Black education disparity: fewer BAME students graduate with first-class degrees

Parkinson building and steps, one of the University of Leeds most famous buildings.The University of Leeds is one of the least diverse universities in the UK.

The first black woman to graduate from engineering course at University of Leeds highlights the prominent education disparity between races.

Gina Baker, 23, graduated from the Chemical and Nuclear engineering course at the University of Leeds in July this year, making her the first black woman to graduate from this course. As well as making history, Baker also graduated with a first class degree, the highest grade that can be awarded.

While an incredible achievement, Baker’s journey to success demonstrates the progress that still needs to be made to ensure more black people are being correctly represented.

In 2018, less than 8% of black students were awarded a first class degree at the University of Leeds, opposed to the 30% of white students that were awarded a first.

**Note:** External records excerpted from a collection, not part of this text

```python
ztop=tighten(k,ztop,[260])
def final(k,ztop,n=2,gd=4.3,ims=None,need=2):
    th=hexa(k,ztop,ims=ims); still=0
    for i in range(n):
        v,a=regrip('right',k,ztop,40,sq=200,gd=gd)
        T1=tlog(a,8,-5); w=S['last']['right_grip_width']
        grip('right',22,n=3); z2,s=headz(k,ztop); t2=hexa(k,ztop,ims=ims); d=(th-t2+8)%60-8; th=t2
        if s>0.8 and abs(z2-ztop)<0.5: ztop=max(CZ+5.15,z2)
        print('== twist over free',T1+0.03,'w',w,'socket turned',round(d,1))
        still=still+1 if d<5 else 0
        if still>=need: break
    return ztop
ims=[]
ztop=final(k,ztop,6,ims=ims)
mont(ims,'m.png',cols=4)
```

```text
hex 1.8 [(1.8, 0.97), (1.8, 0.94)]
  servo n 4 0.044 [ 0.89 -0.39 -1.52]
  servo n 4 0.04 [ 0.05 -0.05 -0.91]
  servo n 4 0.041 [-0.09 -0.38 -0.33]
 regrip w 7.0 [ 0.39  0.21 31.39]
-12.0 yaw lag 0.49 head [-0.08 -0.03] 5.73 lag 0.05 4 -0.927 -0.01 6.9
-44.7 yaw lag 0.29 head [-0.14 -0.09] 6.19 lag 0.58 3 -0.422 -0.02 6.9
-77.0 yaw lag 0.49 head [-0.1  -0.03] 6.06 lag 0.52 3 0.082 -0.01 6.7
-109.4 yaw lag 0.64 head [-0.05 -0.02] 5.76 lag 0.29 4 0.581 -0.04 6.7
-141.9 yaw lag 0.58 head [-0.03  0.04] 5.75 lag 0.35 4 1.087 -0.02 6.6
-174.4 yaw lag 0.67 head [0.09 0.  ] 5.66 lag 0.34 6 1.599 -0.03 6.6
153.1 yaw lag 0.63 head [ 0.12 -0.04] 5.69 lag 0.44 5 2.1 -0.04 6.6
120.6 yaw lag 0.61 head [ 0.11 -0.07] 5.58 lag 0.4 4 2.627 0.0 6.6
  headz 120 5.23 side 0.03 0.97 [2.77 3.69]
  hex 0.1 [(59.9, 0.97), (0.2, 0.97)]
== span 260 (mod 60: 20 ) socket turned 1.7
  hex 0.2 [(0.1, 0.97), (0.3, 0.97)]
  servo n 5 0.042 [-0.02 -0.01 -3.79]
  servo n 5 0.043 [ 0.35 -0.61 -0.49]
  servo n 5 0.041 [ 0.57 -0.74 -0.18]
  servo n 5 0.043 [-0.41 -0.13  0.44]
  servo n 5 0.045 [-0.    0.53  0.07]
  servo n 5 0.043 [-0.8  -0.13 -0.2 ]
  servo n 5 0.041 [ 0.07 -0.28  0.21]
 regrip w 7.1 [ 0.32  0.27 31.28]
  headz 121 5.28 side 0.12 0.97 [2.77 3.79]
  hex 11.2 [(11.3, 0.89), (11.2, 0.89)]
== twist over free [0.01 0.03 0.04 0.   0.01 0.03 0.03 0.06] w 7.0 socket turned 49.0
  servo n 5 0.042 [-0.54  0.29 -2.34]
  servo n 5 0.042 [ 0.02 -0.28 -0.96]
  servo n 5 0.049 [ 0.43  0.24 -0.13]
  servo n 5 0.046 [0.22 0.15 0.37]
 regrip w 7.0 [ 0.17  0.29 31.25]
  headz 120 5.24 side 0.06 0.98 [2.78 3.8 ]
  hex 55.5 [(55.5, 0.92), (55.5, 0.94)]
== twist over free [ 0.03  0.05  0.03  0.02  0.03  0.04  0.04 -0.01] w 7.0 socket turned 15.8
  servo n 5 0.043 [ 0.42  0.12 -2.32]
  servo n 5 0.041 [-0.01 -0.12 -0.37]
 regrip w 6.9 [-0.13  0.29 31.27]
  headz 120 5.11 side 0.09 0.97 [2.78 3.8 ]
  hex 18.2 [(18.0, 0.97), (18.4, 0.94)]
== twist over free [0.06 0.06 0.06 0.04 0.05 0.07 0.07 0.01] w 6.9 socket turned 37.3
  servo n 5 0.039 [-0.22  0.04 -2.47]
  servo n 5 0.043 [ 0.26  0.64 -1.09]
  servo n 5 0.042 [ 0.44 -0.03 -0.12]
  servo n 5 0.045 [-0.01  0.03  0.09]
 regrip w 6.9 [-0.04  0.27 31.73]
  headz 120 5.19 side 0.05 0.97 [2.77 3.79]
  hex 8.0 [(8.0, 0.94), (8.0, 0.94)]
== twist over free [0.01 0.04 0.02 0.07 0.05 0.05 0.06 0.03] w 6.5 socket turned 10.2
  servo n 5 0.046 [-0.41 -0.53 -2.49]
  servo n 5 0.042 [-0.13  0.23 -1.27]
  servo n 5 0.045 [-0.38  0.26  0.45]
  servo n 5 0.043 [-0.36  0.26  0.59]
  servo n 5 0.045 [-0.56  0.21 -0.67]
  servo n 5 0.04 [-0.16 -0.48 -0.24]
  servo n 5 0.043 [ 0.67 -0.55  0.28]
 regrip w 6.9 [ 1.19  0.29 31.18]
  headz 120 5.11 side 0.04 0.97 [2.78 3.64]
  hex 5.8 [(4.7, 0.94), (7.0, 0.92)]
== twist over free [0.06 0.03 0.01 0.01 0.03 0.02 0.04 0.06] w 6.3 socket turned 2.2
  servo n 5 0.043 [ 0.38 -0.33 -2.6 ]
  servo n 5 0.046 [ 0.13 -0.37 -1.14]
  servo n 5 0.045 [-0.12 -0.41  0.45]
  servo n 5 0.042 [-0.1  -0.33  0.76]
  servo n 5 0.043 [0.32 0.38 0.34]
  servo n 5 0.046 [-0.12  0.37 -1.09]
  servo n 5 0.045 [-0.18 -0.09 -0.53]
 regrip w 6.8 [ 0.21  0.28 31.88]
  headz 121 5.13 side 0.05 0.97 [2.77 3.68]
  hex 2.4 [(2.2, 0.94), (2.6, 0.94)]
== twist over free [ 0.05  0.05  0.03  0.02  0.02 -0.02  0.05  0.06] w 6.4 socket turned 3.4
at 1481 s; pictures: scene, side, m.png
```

The rate of black students leaving the university is also noticeably higher than their white peers, raising questions about what can be done to guarantee young black adults are getting the education they deserve.

Christoper Alli, 20, left the University of Leeds in September this year. Alli was studying medical sciences and felt he was under-represented at the university, being one of the few black people on the course.

“Being in the minority on my course, I felt I stuck out like a sore thumb. I’d walk into lectures of hundreds of people and would often be the only black person in the room, which made me uncomfortable and would honestly be the reason I didn’t want to go in sometimes.”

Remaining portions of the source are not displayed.